As Minnesota Rep. Michele Bachmann prepares for the Iowa caucuses Jan. 3, her campaign is hoping what she lacks in popular support she may make up with her campaign organization in the state.
Much of the coverage of the race has revolved around candidates' standing in the polls. But the caucuses tend to be much more of a test of a candidate's organizational strength, rather than a popularity contest. The caucuses will be the first voting of the 2012 GOP presidential nomination process to determine who will take on President Obama next year.
University of Iowa political science professor Tim Hagle said Bachmann's relatively strong Iowa campaign operation positions her to get her message to the right people. If 2008 is any indication of what's to come this election cycle, about 1 in 5 registered Iowa Republicans will participate.
"She can rely on that organization that she had in place even by mid-August and has built on it to a certain extent because she's had to go back to a variety of grassroots, retail politics sorts of activities that she's really very good at, that she's probably going to have a pretty strong organization that she can draw on to make sure that people turn out for the caucuses and that could very well help her," he said.

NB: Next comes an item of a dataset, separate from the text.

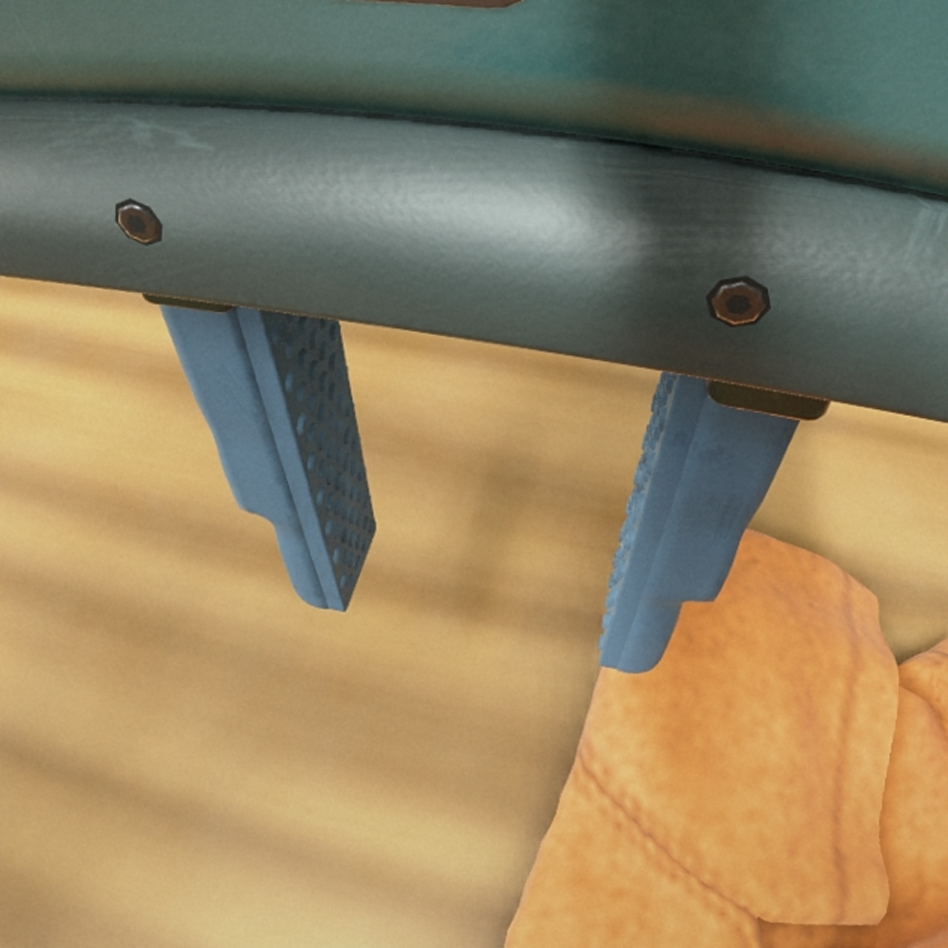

Having an early organizational advantage will be even more valuable this time around because the caucuses have been moved up a full one month from the last presidential election, leaving everyone with less time to orchestrate a strong caucus showing. And for Bachmann, a strong finish is required to re-energize her fledgling campaign.
At a stop last month in Webster City, Bachmann shook hands and posed for pictures as her campaign staff circulated clipboards to get names and contact information of the people who came to see her.

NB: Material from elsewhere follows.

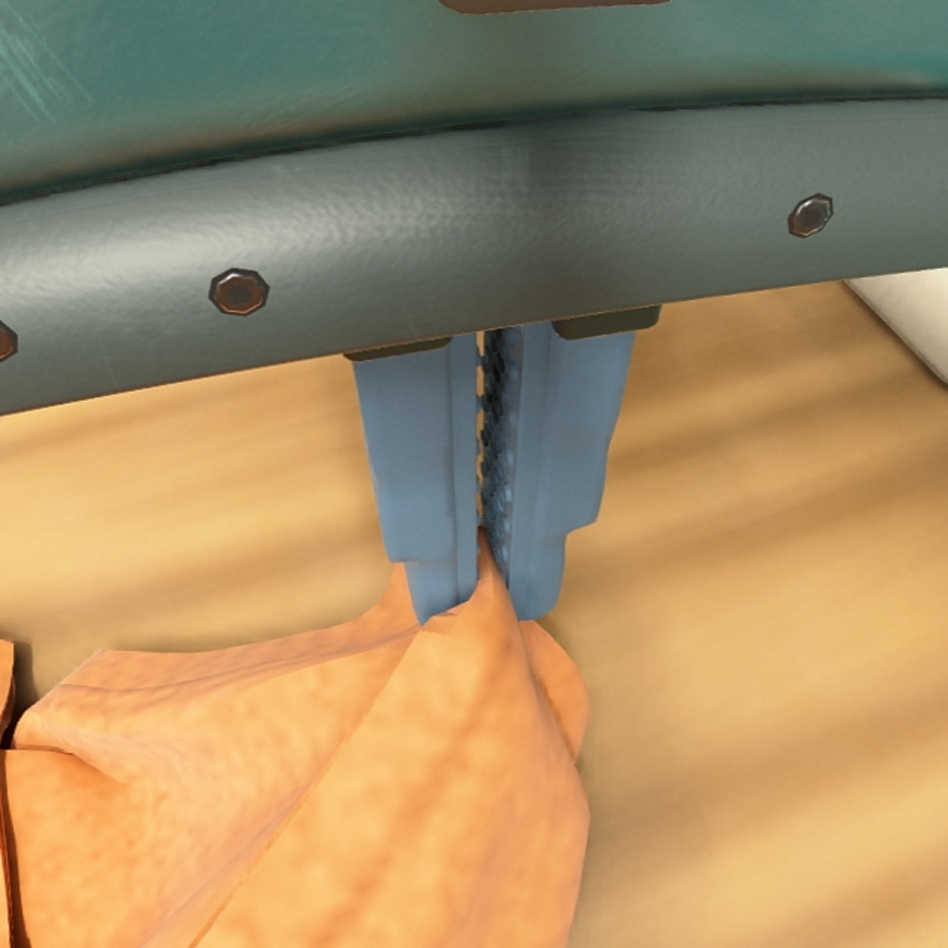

Bachmann is beefing up her staffing in Iowa with caucus experts. Some of the same people who helped former Arkansas Gov. Mike Huckabee score a surprise 2008 Iowa win are now working for her campaign in the state.

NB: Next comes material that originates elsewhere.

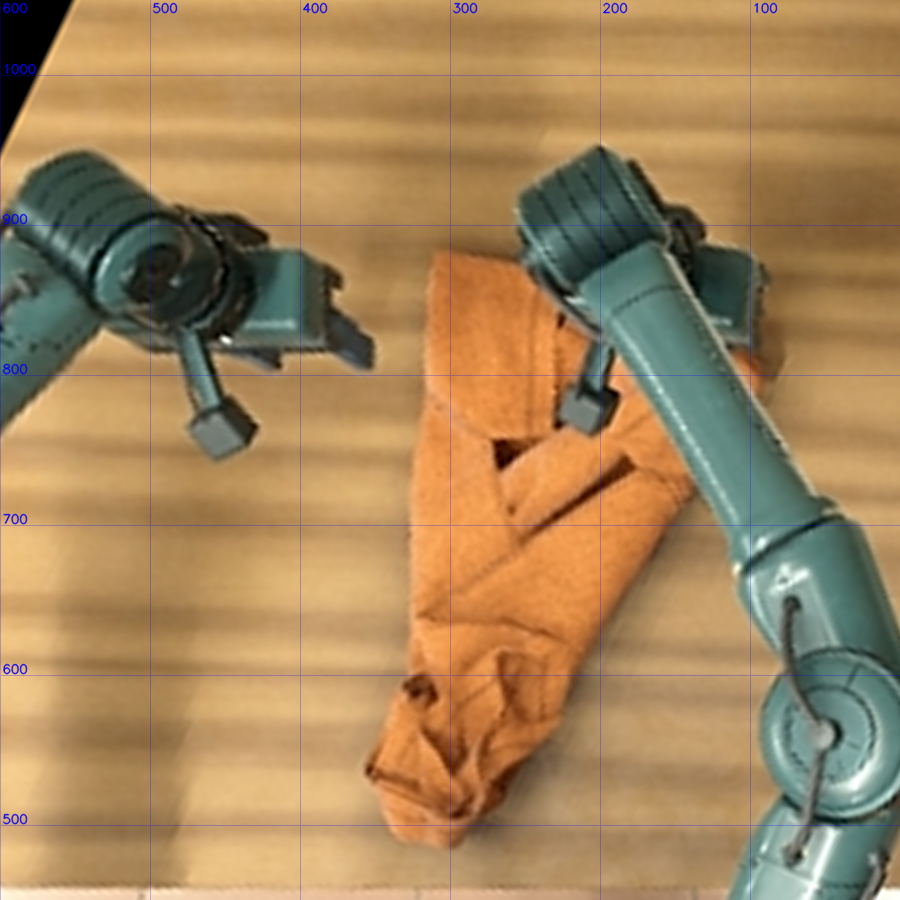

Compared to Bachmann, Ron Paul and Rick Santorum, the front-runners in most polls are all relatively disorganized in Iowa, Hagle said.
"The folks that seem to be riding high in the polls both nationally and even here in Iowa, seem to be the ones that don't have a really strong ground game (in Iowa)," he said.
A good example is Newt Gingrich. The former house speaker has shot to the top of national polls in recent weeks, but two weeks ago following a candidates' forum in Des Moines he acknowledged his Iowa organization needed some major additions.
"If we were having the caucus tonight we wouldn't be ready," he said. "They don't have the caucus tonight. We'll have five to seven offices in the very near future, one of which I'm proud to announce is going to be in Iowa City and I think will be a lot of fun."
More than two weeks later, Gingrich has just one Iowa office. It's in Des Moines.
Bachmann is taking a different approach, said Drake University political science professor Dennis Goldford.
"What Bachmann is doing is attempting to become Huckabee 2.0, that is, she's pursuing the conservative evangelicals," he said.
Unlike many of the GOP candidates, Goldford said, no one disputes Bachmann is a true conservative. He said she has a different hurdle with evangelicals.
"They also ask the question, 'Is she electable?'" Goldford said. "And that's the main problem she has."
To counter electability concerns, Bachmann is arguing that Republicans are virtually guaranteed victory in next year's presidential election, and that conservatives should jump at the chance of nominating one of their own; someone like her.